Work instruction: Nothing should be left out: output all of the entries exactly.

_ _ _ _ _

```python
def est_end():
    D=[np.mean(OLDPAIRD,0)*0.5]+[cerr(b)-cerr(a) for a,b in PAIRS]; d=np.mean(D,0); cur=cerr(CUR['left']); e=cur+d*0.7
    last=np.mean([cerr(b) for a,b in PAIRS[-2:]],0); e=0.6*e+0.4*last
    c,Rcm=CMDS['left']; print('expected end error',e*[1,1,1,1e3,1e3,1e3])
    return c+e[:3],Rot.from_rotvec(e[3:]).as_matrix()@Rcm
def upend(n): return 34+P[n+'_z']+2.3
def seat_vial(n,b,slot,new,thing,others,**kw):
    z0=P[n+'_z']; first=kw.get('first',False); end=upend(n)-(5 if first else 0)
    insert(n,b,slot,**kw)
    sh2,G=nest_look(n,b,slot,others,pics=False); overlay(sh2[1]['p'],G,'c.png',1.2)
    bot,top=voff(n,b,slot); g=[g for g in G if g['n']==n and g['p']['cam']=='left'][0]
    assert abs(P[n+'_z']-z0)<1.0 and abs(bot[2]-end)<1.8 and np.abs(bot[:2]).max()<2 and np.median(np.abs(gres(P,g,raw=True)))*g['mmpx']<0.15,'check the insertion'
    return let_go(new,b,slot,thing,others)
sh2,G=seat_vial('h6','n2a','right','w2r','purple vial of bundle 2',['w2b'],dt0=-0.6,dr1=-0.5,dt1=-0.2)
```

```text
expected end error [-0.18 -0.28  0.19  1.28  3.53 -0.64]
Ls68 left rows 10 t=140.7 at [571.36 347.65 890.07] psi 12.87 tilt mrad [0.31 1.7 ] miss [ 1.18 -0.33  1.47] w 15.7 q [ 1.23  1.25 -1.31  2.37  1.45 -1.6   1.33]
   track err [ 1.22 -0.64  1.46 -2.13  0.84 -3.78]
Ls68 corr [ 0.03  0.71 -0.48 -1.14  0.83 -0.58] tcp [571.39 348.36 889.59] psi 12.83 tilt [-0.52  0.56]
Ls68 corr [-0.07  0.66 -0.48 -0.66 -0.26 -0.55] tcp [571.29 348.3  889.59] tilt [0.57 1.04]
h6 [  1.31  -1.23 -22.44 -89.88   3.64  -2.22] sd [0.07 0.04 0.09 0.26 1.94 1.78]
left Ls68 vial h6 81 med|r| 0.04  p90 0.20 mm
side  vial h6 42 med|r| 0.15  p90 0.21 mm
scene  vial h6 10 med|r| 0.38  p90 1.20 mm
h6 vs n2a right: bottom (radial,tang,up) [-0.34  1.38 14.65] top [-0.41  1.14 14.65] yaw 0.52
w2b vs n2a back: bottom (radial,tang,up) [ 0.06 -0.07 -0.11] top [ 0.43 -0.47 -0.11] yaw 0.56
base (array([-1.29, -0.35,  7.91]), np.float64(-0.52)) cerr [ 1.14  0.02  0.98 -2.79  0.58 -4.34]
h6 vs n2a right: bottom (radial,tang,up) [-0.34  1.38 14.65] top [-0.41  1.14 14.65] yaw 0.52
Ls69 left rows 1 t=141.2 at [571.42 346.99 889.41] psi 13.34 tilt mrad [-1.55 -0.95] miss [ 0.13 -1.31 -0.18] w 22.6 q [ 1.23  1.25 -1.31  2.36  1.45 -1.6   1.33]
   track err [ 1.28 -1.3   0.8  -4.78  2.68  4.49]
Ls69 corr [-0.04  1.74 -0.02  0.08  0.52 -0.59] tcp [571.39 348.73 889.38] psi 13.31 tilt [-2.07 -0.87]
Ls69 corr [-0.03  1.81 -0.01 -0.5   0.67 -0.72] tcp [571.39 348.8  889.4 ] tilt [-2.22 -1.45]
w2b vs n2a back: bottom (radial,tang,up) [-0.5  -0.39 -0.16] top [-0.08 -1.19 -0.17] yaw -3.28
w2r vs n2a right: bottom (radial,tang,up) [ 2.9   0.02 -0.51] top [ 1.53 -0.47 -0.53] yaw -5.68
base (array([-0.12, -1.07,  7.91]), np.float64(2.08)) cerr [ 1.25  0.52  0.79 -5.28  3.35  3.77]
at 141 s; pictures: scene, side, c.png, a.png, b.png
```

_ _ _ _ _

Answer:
```python
def est_end():
    D=[np.mean(OLDPAIRD,0)*0.5]+[cerr(b)-cerr(a) for a,b in PAIRS]; d=np.mean(D,0); cur=cerr(CUR['left']); e=cur+d*0.7
    last=np.mean([cerr(b) for a,b in PAIRS[-2:]],0); e=0.6*e+0.4*last
    c,Rcm=CMDS['left']; print('expected end error',e*[1,1,1,1e3,1e3,1e3])
    return c+e[:3],Rot.from_rotvec(e[3:]).as_matrix()@Rcm
def upend(n): return 34+P[n+'_z']+2.3
def seat_vial(n,b,slot,new,thing,others,**kw):
    z0=P[n+'_z']; first=kw.get('first',False); end=upend(n)-(5 if first else 0)
    insert(n,b,slot,**kw)
    sh2,G=nest_look(n,b,slot,others,pics=False); overlay(sh2[1]['p'],G,'c.png',1.2)
    bot,top=voff(n,b,slot); g=[g for g in G if g['n']==n and g['p']['cam']=='left'][0]
    assert abs(P[n+'_z']-z0)<1.0 and abs(bot[2]-end)<1.8 and np.abs(bot[:2]).max()<2 and np.median(np.abs(gres(P,g,raw=True)))*g['mmpx']<0.15,'check the insertion'
    return let_go(new,b,slot,thing,others)
sh2,G=seat_vial('h6','n2a','right','w2r','purple vial of bundle 2',['w2b'],dt0=-0.6,dr1=-0.5,dt1=-0.2)
```

```text
expected end error [-0.18 -0.28  0.19  1.28  3.53 -0.64]
Ls68 left rows 10 t=140.7 at [571.36 347.65 890.07] psi 12.87 tilt mrad [0.31 1.7 ] miss [ 1.18 -0.33  1.47] w 15.7 q [ 1.23  1.25 -1.31  2.37  1.45 -1.6   1.33]
   track err [ 1.22 -0.64  1.46 -2.13  0.84 -3.78]
Ls68 corr [ 0.03  0.71 -0.48 -1.14  0.83 -0.58] tcp [571.39 348.36 889.59] psi 12.83 tilt [-0.52  0.56]
Ls68 corr [-0.07  0.66 -0.48 -0.66 -0.26 -0.55] tcp [571.29 348.3  889.59] tilt [0.57 1.04]
h6 [  1.31  -1.23 -22.44 -89.88   3.64  -2.22] sd [0.07 0.04 0.09 0.26 1.94 1.78]
left Ls68 vial h6 81 med|r| 0.04  p90 0.20 mm
side  vial h6 42 med|r| 0.15  p90 0.21 mm
scene  vial h6 10 med|r| 0.38  p90 1.20 mm
h6 vs n2a right: bottom (radial,tang,up) [-0.34  1.38 14.65] top [-0.41  1.14 14.65] yaw 0.52
w2b vs n2a back: bottom (radial,tang,up) [ 0.06 -0.07 -0.11] top [ 0.43 -0.47 -0.11] yaw 0.56
base (array([-1.29, -0.35,  7.91]), np.float64(-0.52)) cerr [ 1.14  0.02  0.98 -2.79  0.58 -4.34]
h6 vs n2a right: bottom (radial,tang,up) [-0.34  1.38 14.65] top [-0.41  1.14 14.65] yaw 0.52
Ls69 left rows 1 t=141.2 at [571.42 346.99 889.41] psi 13.34 tilt mrad [-1.55 -0.95] miss [ 0.13 -1.31 -0.18] w 22.6 q [ 1.23  1.25 -1.31  2.36  1.45 -1.6   1.33]
   track err [ 1.28 -1.3   0.8  -4.78  2.68  4.49]
Ls69 corr [-0.04  1.74 -0.02  0.08  0.52 -0.59] tcp [571.39 348.73 889.38] psi 13.31 tilt [-2.07 -0.87]
Ls69 corr [-0.03  1.81 -0.01 -0.5   0.67 -0.72] tcp [571.39 348.8  889.4 ] tilt [-2.22 -1.45]
w2b vs n2a back: bottom (radial,tang,up) [-0.5  -0.39 -0.16] top [-0.08 -1.19 -0.17] yaw -3.28
w2r vs n2a right: bottom (radial,tang,up) [ 2.9   0.02 -0.51] top [ 1.53 -0.47 -0.53] yaw -5.68
base (array([-0.12, -1.07,  7.91]), np.float64(2.08)) cerr [ 1.25  0.52  0.79 -5.28  3.35  3.77]
at 141 s; pictures: scene, side, c.png, a.png, b.png
```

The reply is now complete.